Review by Booklist Review

In the rural outskirts of Charlottesville, Virginia, a killer and the unwitting cop following her trail become friends, united by their connections to unsettled spirits (haints) and shared battles with chauvinism. Sophie Braam tends Bellair's only upscale bar, adeptly fending off customers' drunken advances while resolutely meeting their other demands. In a pivotal moment, Sophie is overcome with rage while fighting off a sexual assault from her boss' friend, and he ends the night strangled, mutilated, and discarded in a dumpster. At the dump site, Officer Nora Martin assists the detective she's been shadowing for months, straddling investigations and patrol duties while steadfastly ignoring her coworkers' "just-a-joke" attacks on her gender and race. Unfortunately, lack of evidence impedes the investigation, and that unsolved murder is soon followed by those of two men found near Sophie's bar and a missing fraternity brother. As Nora's haints grow increasingly restless, she becomes obsessed with the cases, determined to tease a killer's identity from the crimes' peculiarities. Jennett's skilled writing sets Sophie's internal monologues apart from lurking-predator tropes, weaving haunting nature descriptions and twisted bits of Appalachian folklore with palpable rage. Nora, Sophie's foe, is a tenacious, sharply observant investigator whose reliance on their kinship creates suspense-building vulnerability. Highly recommended, especially for anyone following the growing thriller trend of female serial killers.

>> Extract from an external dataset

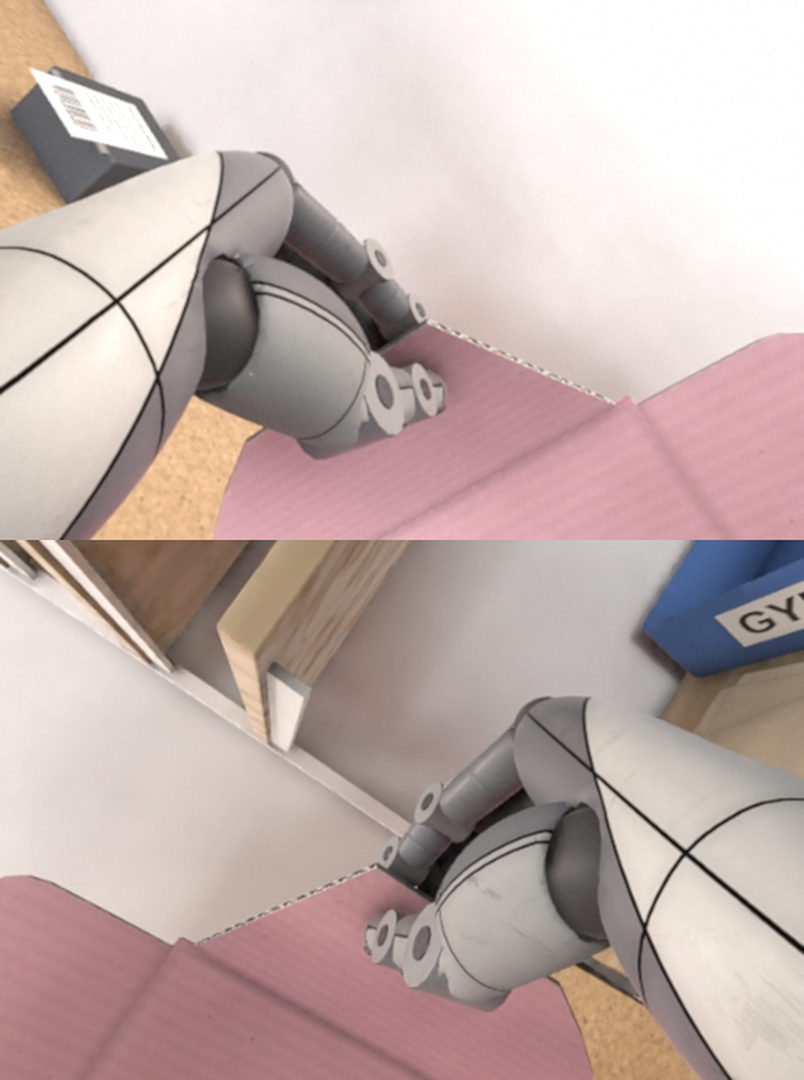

From Booklist, Copyright (c) American Library Association. Used with permission.
Review by Publisher's Weekly Review

On New Year's Eve, bartender Sophie Braam, the protagonist of Jennett's stellar debut, is closing up the Blue Bell bar in Bellair, Va., when in strolls Mark Dixon, who thinks being a friend of the owner gives him carte blanche to mooch drinks. The final straw is when he finishes a $200 bottle of wine, then pins her down in her car when she's driving him home. A few days later, Murph, a police detective, and his new partner, officer Nora Martin, find Mark's mutilated body, the first of many murdered men. During the investigation, Sophie and Nora become friends, each recognizing a kindred spirit as women tired of being harassed by men. While Murph grooms Nora to become a detective, Nora resents the other male officers' sexism and their remarks that she's a diversity hire. The author skillfully explores Sophie's descent into insanity as her frustration with men--their unwelcome touches, snidely sexual comments, entitled movements--grows into rage then into an overwhelming violent hatred. Initial snippets of humor add levity as the story shifts increasingly into hard-boiled mode. Jennett is a writer to watch. Agent: Mark Falkin, Falkin Literary. (Apr.)

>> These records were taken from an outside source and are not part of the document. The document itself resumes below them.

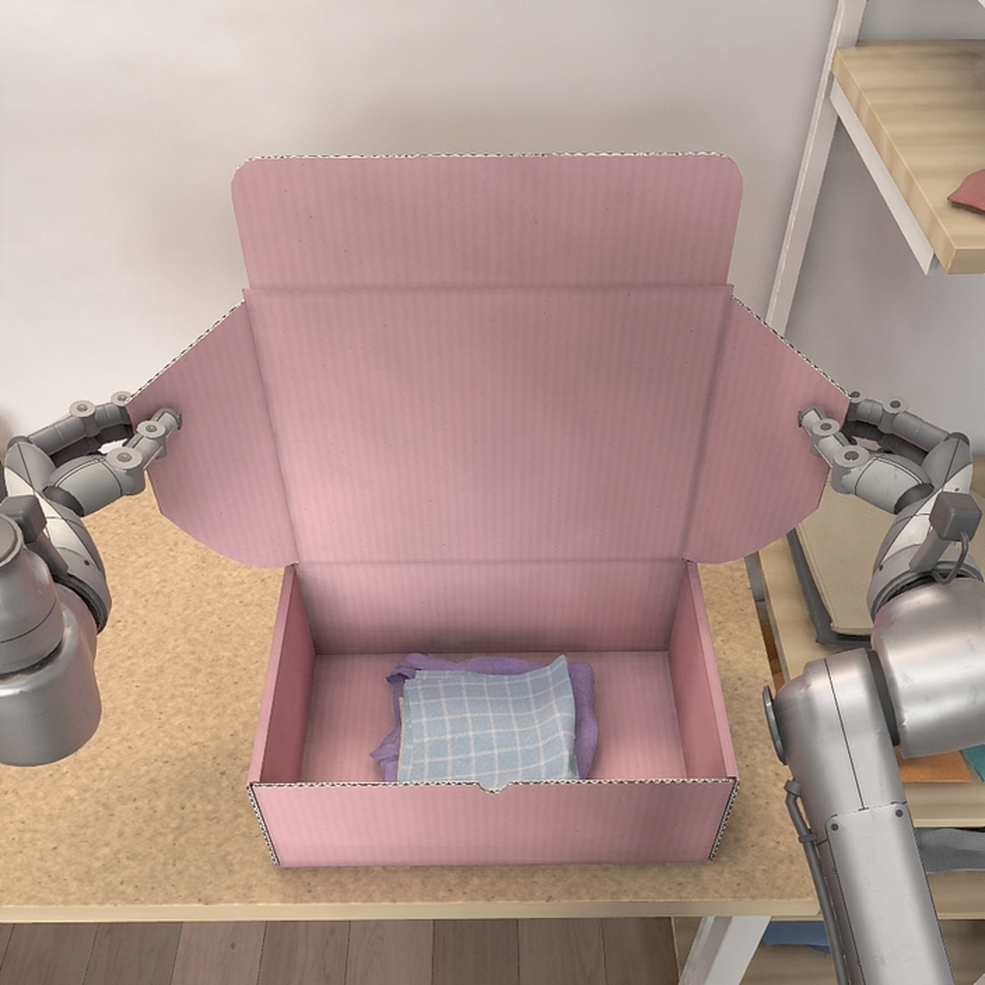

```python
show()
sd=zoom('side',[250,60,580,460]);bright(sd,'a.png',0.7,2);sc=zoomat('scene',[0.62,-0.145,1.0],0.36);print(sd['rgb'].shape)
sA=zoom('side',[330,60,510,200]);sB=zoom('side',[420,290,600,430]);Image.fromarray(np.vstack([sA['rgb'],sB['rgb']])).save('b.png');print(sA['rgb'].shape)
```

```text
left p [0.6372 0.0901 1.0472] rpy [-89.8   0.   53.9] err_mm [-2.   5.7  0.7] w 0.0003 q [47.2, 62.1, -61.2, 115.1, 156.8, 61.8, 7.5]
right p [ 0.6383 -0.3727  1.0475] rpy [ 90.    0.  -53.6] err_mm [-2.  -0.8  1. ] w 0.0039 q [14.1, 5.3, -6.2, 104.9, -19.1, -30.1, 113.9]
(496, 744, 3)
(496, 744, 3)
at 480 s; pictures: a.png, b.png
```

(c) Copyright PWxyz, LLC. All rights reserved
Review by Kirkus Book Review

A subversive serial-killer tale that dives headfirst into a furious mind. Sophie Braam bartends in small-town Virginia, bearing witness to awful behavior from her male patrons and co-workers, whom she likens to insects: "A thousand licking tongues laid their voices like eggs in the soft places of me, hatching with every slippery compliment drifting down my thigh…an entire universe of mites writhing, making a home, under my skin." One night, Mark Dixon--a wealthy friend of the restaurant owner--arrives while Sophie is closing, needles her with his drunken entitlement, and sexually assaults her. Sophie snaps and strangles Mark in self-defense. These opening chapters build tension masterfully. Jennett plays with our sympathies by rooting us in Sophie's point of view, demonstrating how her murderous impulses are rooted in relatable and well-articulated rage against misogynistic violence. Sophie explains: "A witch in the woods is not born overnight; we are grown." Meanwhile, Nora Martin, a biracial police officer investigating Mark's murder, is haunted by the "haints" of female murder victims. This teases an intriguing premise that never fully actualizes, wherein the detective on the killer's trail understands and even sympathizes with the killer, à la Will Graham from Thomas Harris' Hannibal series. (Sophie possesses shades of Hannibal Lecter's artful hubris and anatomical knowledge, combined with the sociopathy of Lou Ford from Jim Thompson's The Killer Inside Me.) Sophie's lacerating insights about patriarchy are woven into tangled screeds whose ultimate point is that "all men are the same," a position that goes relatively unchallenged. The deliriously vengeful narration compels the reader to continue but is bloated with so much grotesquely beautiful imagery and metaphor that the language often impedes narrative momentum. A fascinating debut crime novel that is more despairing than satisfying. Copyright (c) Kirkus Reviews, used with permission.

Copyright (c) Kirkus Reviews, used with permission.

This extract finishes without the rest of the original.